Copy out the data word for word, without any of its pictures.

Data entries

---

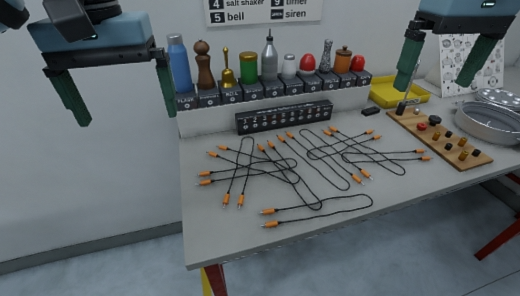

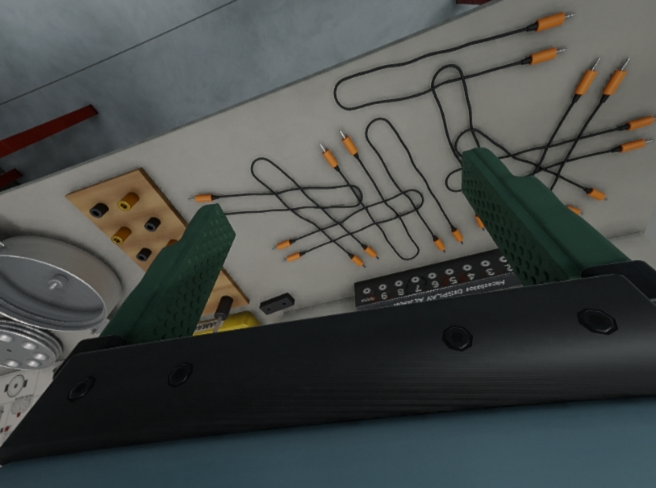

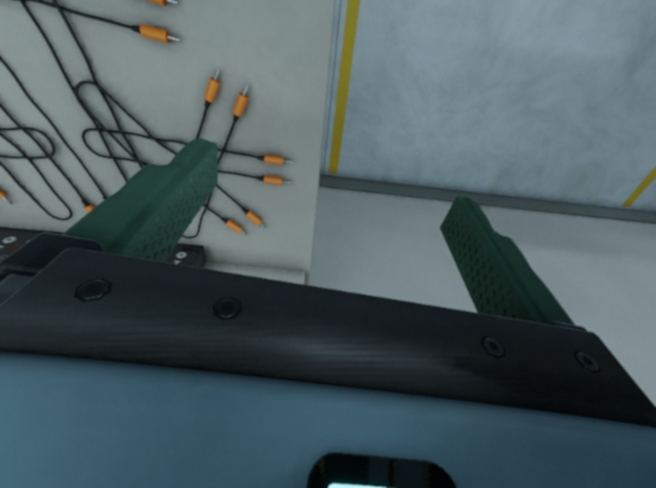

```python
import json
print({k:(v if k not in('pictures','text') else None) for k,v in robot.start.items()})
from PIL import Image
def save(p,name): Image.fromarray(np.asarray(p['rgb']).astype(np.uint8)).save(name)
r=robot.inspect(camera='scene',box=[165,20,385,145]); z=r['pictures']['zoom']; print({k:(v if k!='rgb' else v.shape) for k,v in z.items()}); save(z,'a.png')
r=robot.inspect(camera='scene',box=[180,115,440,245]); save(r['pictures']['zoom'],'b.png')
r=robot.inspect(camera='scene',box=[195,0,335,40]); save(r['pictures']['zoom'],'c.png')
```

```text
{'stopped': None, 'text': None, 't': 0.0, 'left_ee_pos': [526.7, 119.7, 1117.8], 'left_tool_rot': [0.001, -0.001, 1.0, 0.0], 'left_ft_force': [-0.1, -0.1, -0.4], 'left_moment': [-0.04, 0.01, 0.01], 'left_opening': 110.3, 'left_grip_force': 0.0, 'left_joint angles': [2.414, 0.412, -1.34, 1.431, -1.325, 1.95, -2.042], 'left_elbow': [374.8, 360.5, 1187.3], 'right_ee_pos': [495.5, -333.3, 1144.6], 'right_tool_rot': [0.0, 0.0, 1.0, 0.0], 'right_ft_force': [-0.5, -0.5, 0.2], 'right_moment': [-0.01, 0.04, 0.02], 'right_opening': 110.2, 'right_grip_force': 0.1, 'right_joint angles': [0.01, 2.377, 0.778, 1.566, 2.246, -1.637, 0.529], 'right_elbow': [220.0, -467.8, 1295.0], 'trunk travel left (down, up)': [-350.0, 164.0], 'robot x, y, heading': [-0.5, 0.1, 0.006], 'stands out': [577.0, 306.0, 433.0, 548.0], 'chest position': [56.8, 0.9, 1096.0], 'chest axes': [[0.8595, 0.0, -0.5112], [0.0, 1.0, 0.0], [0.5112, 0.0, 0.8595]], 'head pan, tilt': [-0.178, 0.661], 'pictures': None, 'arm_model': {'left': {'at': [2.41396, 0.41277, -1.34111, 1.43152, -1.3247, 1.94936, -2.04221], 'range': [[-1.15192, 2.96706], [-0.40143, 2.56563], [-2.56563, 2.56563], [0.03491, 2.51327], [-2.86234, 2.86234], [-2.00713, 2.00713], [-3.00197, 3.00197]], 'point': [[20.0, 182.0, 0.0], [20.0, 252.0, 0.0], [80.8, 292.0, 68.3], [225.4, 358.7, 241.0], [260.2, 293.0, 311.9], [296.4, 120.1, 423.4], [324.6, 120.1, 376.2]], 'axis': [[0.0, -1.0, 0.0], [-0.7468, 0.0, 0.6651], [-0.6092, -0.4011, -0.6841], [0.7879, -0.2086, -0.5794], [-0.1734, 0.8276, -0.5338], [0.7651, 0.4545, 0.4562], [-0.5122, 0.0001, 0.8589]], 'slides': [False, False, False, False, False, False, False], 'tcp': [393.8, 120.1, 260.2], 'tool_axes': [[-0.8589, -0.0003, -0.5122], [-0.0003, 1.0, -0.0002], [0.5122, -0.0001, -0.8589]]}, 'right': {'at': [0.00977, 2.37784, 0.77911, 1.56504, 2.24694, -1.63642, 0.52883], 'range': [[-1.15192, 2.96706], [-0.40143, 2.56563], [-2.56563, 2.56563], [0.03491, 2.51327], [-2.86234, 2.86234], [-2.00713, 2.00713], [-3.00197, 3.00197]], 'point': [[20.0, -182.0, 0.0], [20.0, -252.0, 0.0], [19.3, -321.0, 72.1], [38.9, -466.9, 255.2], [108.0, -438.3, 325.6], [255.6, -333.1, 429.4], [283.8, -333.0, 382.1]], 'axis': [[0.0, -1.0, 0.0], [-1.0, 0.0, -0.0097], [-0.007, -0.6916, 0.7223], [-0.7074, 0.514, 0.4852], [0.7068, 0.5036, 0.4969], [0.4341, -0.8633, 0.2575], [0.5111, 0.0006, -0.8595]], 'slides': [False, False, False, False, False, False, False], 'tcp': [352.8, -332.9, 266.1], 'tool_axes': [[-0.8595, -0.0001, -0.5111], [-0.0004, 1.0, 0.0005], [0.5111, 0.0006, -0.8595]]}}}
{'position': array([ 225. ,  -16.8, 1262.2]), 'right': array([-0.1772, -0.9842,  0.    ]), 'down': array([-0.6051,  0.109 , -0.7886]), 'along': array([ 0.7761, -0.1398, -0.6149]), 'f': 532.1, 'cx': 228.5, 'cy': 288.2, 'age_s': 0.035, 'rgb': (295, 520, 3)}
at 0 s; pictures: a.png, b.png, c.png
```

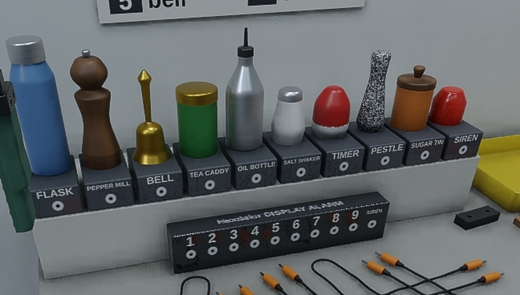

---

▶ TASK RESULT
```python
import json
print({k:(v if k not in('pictures','text') else None) for k,v in robot.start.items()})
from PIL import Image
def save(p,name): Image.fromarray(np.asarray(p['rgb']).astype(np.uint8)).save(name)
r=robot.inspect(camera='scene',box=[165,20,385,145]); z=r['pictures']['zoom']; print({k:(v if k!='rgb' else v.shape) for k,v in z.items()}); save(z,'a.png')
r=robot.inspect(camera='scene',box=[180,115,440,245]); save(r['pictures']['zoom'],'b.png')
r=robot.inspect(camera='scene',box=[195,0,335,40]); save(r['pictures']['zoom'],'c.png')
```

```text
{'stopped': None, 'text': None, 't': 0.0, 'left_ee_pos': [526.7, 119.7, 1117.8], 'left_tool_rot': [0.001, -0.001, 1.0, 0.0], 'left_ft_force': [-0.1, -0.1, -0.4], 'left_moment': [-0.04, 0.01, 0.01], 'left_opening': 110.3, 'left_grip_force': 0.0, 'left_joint angles': [2.414, 0.412, -1.34, 1.431, -1.325, 1.95, -2.042], 'left_elbow': [374.8, 360.5, 1187.3], 'right_ee_pos': [495.5, -333.3, 1144.6], 'right_tool_rot': [0.0, 0.0, 1.0, 0.0], 'right_ft_force': [-0.5, -0.5, 0.2], 'right_moment': [-0.01, 0.04, 0.02], 'right_opening': 110.2, 'right_grip_force': 0.1, 'right_joint angles': [0.01, 2.377, 0.778, 1.566, 2.246, -1.637, 0.529], 'right_elbow': [220.0, -467.8, 1295.0], 'trunk travel left (down, up)': [-350.0, 164.0], 'robot x, y, heading': [-0.5, 0.1, 0.006], 'stands out': [577.0, 306.0, 433.0, 548.0], 'chest position': [56.8, 0.9, 1096.0], 'chest axes': [[0.8595, 0.0, -0.5112], [0.0, 1.0, 0.0], [0.5112, 0.0, 0.8595]], 'head pan, tilt': [-0.178, 0.661], 'pictures': None, 'arm_model': {'left': {'at': [2.41396, 0.41277, -1.34111, 1.43152, -1.3247, 1.94936, -2.04221], 'range': [[-1.15192, 2.96706], [-0.40143, 2.56563], [-2.56563, 2.56563], [0.03491, 2.51327], [-2.86234, 2.86234], [-2.00713, 2.00713], [-3.00197, 3.00197]], 'point': [[20.0, 182.0, 0.0], [20.0, 252.0, 0.0], [80.8, 292.0, 68.3], [225.4, 358.7, 241.0], [260.2, 293.0, 311.9], [296.4, 120.1, 423.4], [324.6, 120.1, 376.2]], 'axis': [[0.0, -1.0, 0.0], [-0.7468, 0.0, 0.6651], [-0.6092, -0.4011, -0.6841], [0.7879, -0.2086, -0.5794], [-0.1734, 0.8276, -0.5338], [0.7651, 0.4545, 0.4562], [-0.5122, 0.0001, 0.8589]], 'slides': [False, False, False, False, False, False, False], 'tcp': [393.8, 120.1, 260.2], 'tool_axes': [[-0.8589, -0.0003, -0.5122], [-0.0003, 1.0, -0.0002], [0.5122, -0.0001, -0.8589]]}, 'right': {'at': [0.00977, 2.37784, 0.77911, 1.56504, 2.24694, -1.63642, 0.52883], 'range': [[-1.15192, 2.96706], [-0.40143, 2.56563], [-2.56563, 2.56563], [0.03491, 2.51327], [-2.86234, 2.86234], [-2.00713, 2.00713], [-3.00197, 3.00197]], 'point': [[20.0, -182.0, 0.0], [20.0, -252.0, 0.0], [19.3, -321.0, 72.1], [38.9, -466.9, 255.2], [108.0, -438.3, 325.6], [255.6, -333.1, 429.4], [283.8, -333.0, 382.1]], 'axis': [[0.0, -1.0, 0.0], [-1.0, 0.0, -0.0097], [-0.007, -0.6916, 0.7223], [-0.7074, 0.514, 0.4852], [0.7068, 0.5036, 0.4969], [0.4341, -0.8633, 0.2575], [0.5111, 0.0006, -0.8595]], 'slides': [False, False, False, False, False, False, False], 'tcp': [352.8, -332.9, 266.1], 'tool_axes': [[-0.8595, -0.0001, -0.5111], [-0.0004, 1.0, 0.0005], [0.5111, 0.0006, -0.8595]]}}}
{'position': array([ 225. ,  -16.8, 1262.2]), 'right': array([-0.1772, -0.9842,  0.    ]), 'down': array([-0.6051,  0.109 , -0.7886]), 'along': array([ 0.7761, -0.1398, -0.6149]), 'f': 532.1, 'cx': 228.5, 'cy': 288.2, 'age_s': 0.035, 'rgb': (295, 520, 3)}
at 0 s; pictures: a.png, b.png, c.png
```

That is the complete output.